Property of SeaFood Business magazine
By Peter Redmayne
February 01, 2008

This time of year industries typically are taking their pulse and prognosticating what fortunes the New Year will bring. If you sell seafood, this could either be a very good year or a very challenging year, depending upon where you fall in the distribution chain.

Making general observations about an industry that sells scores of species that are hunted and farmed in waters around the world will always be subject to exceptions. Nevertheless, it is still possible to get a look at one very important trend.

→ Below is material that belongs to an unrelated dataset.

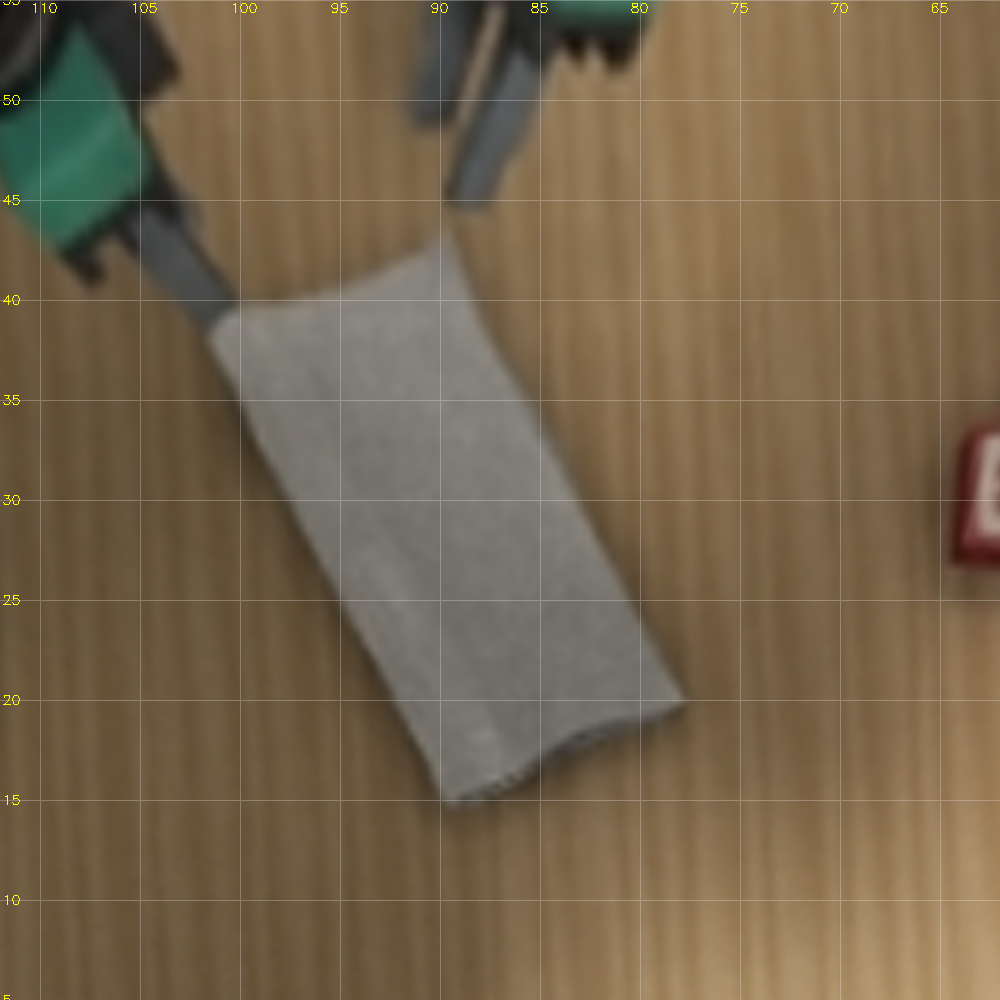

First and foremost, seafood isn't going to get any cheaper. Demand is growing faster than supply, which is why prices for a slew of seafood staples keep hitting new historical highs. Pick almost any wild species - cod, pollock, tuna, crab, lobster, halibut, swordfish - and prices keep heading up and up, as buyers from Asia, Europe and North America scramble for product.

Prices for most farmed seafood products have also risen despite continued production increases. But in this case, the culprit is rising production costs, as well as growing demand. The price of fishmeal, almost 90 percent of which is now consumed by the global aquaculture industry, is getting higher and higher, as supplies of industrial fish like sardines and anchovies are fully exploited. Fish farmers that rely on grain-based feeds are also feeling the pinch due to the record-high grain prices, which are largely a result of demand for corn-based 
ethanol fuels. And, of course, oil prices at $100 a barrel makes everything from shipping to packaging more and more expensive.

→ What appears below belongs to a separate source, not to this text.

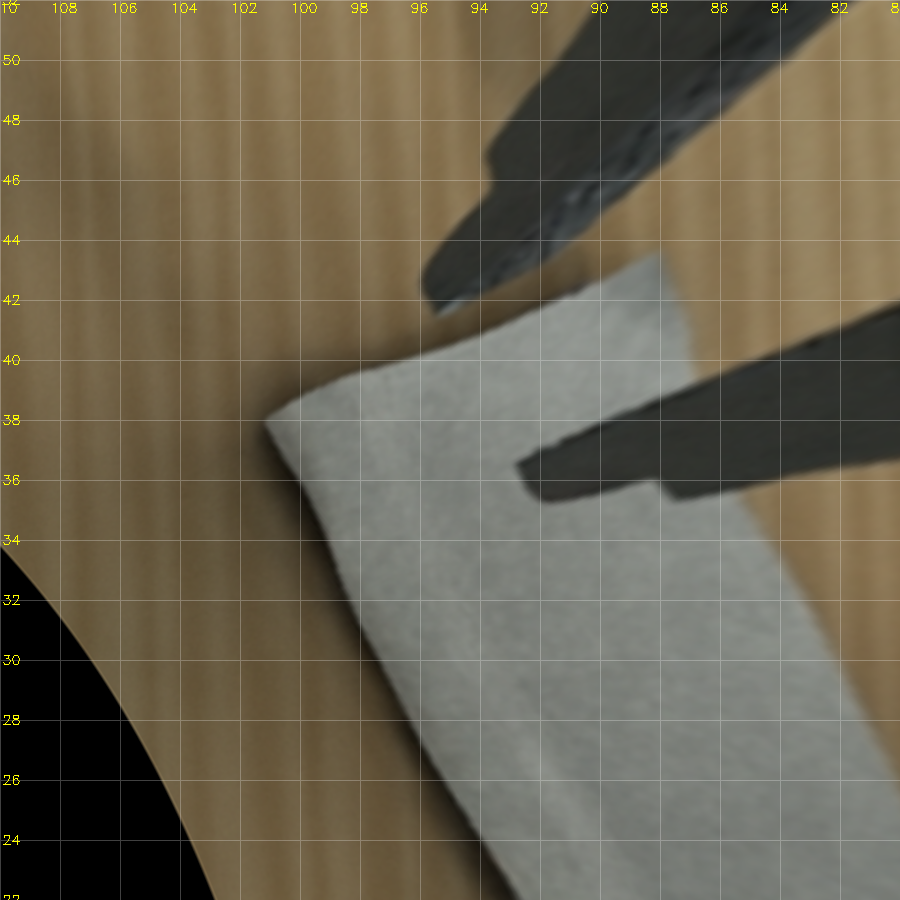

Although shrimp remains a good value in spite of a recent jump in prices, there are fewer deals out there to get consumers excited and poundage moving. Cheap, small king crab that helped many bottom lines this holiday will probably be history now that Russia has finally gotten serious about stopping poaching (see Top Story, p. 24). And how many cod fillets can a retailer move at $10.99 a pound?

Since seafood is a global commodity, a weak dollar puts U.S. buyers at a distinct disadvantage. Even seafood from China, which supplied $1.6 billion of low-cost seafood to the United States last year, will be getting more expensive. As China's currency gets stronger and stronger (thanks in large part to U.S. government policy), all that cheap labor suddenly isn't so cheap anymore. Chinese processors are known for working on thin margins, but even they have no choice but to raise prices as costs increase. Stronger currency also makes imported seafood more affordable for China's increasingly prosperous middle class, creating still more competition for the world's seafood supply.

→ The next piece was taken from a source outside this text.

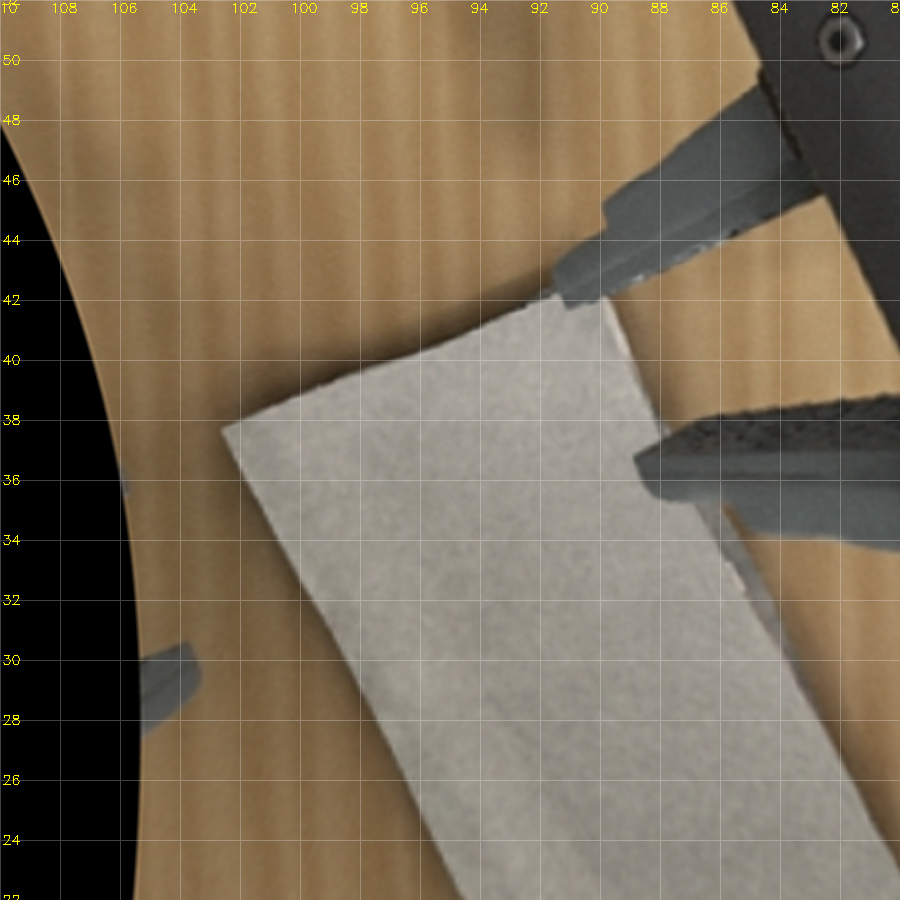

Higher prices mean lower sales volumes, which hurts companies down the supply chain, including distributors, foodservice operators and retailers. One solution is to trim margins to mitigate price increases, but many companies are loath to take such a drastic measure.

Overall, 2008 looks like a seller's market for seafood, good news for primary producers. But if you're a seller in the United States, it could be very challenging, indeed.